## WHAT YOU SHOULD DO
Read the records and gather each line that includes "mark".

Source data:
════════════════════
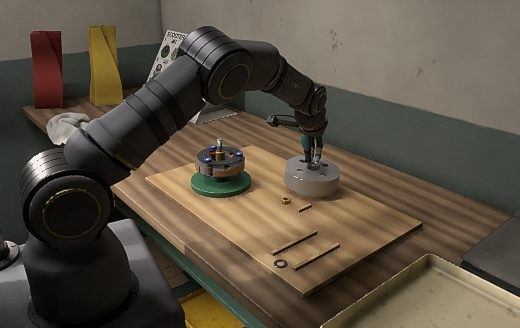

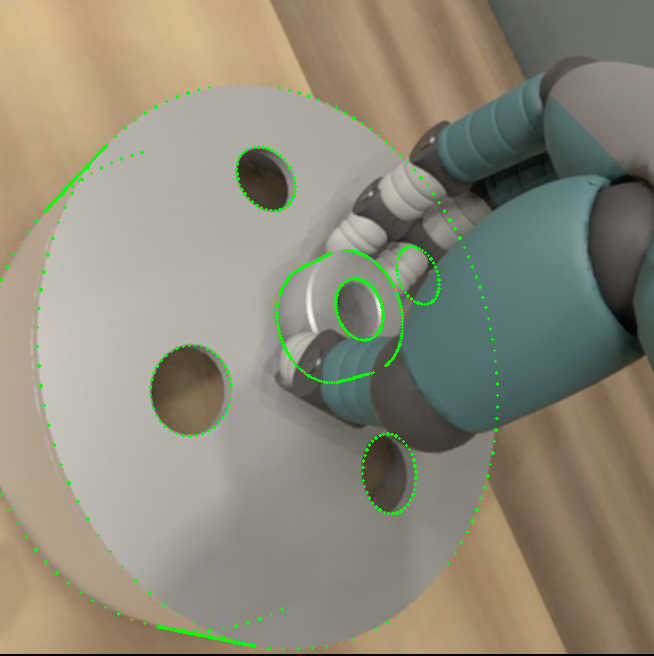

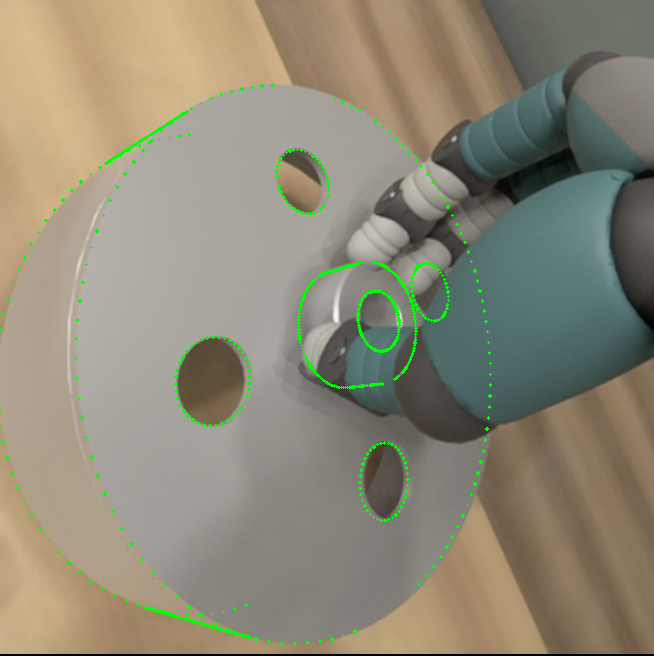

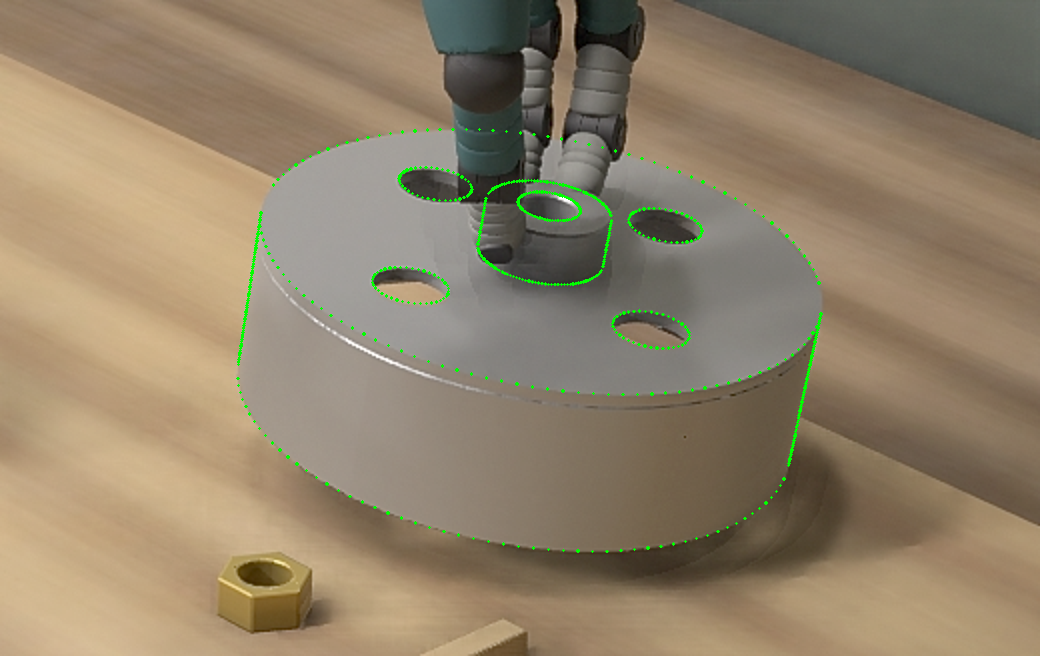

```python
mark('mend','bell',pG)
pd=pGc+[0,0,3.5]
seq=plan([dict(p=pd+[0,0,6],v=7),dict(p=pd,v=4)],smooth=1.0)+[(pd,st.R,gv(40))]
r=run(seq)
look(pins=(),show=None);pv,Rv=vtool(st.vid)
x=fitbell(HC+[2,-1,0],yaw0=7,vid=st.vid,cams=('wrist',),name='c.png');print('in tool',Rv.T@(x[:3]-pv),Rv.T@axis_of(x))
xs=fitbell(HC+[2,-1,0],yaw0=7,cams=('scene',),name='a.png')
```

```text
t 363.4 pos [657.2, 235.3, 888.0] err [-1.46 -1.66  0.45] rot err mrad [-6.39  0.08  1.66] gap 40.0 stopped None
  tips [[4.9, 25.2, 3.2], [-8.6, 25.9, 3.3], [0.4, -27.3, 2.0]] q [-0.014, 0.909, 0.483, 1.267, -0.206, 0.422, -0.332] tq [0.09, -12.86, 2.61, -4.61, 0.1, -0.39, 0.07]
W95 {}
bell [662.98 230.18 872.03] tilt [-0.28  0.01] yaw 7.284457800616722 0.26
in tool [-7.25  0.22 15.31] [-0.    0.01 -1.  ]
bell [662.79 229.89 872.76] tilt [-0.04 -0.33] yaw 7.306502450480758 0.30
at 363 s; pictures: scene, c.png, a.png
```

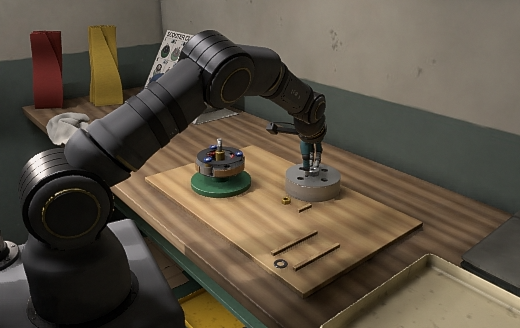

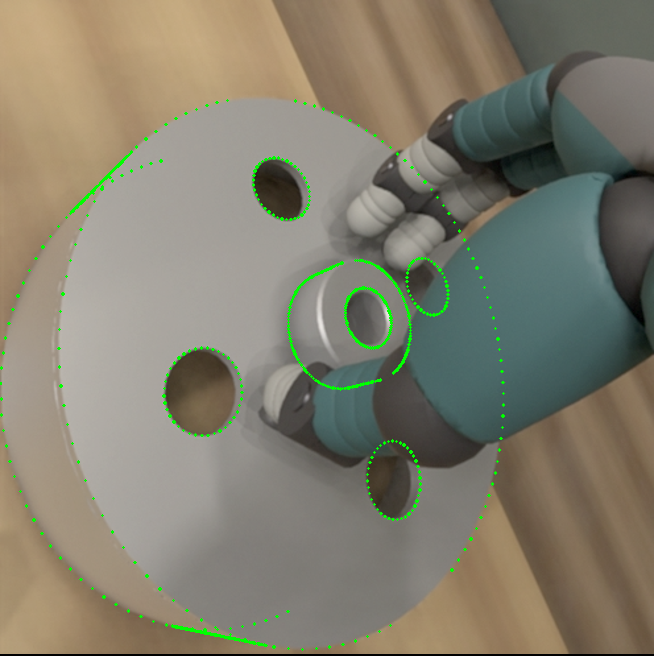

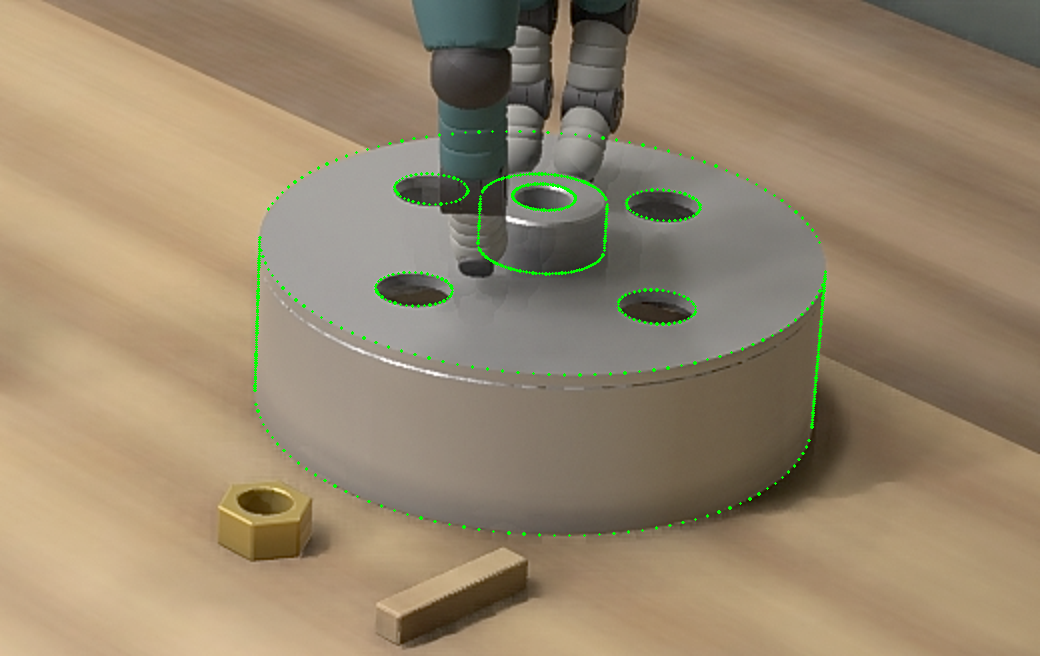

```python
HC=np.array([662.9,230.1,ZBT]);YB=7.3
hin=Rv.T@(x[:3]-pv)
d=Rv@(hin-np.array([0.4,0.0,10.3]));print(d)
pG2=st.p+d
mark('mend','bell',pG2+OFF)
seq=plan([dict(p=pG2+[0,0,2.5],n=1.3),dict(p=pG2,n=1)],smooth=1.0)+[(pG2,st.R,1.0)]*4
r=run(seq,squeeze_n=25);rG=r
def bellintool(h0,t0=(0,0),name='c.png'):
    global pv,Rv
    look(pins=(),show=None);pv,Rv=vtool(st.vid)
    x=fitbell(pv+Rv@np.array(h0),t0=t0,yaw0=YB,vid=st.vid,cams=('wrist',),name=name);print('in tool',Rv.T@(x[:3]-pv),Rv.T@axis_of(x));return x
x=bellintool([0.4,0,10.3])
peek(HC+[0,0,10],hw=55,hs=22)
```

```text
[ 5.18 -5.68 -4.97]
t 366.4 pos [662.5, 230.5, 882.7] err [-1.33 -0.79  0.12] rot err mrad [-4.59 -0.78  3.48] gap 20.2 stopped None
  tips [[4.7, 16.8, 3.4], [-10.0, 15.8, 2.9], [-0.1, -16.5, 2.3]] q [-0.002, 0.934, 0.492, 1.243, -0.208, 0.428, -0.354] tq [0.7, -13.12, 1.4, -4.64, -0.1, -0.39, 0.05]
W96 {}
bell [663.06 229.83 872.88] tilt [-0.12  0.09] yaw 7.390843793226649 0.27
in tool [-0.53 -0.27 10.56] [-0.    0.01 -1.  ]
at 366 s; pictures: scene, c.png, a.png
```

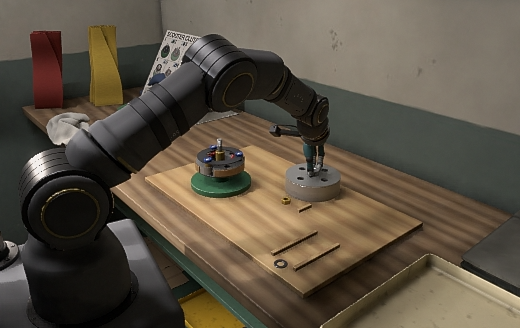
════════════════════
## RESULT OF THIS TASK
mark('mend','bell',pG)
mark('mend','bell',pG2+OFF)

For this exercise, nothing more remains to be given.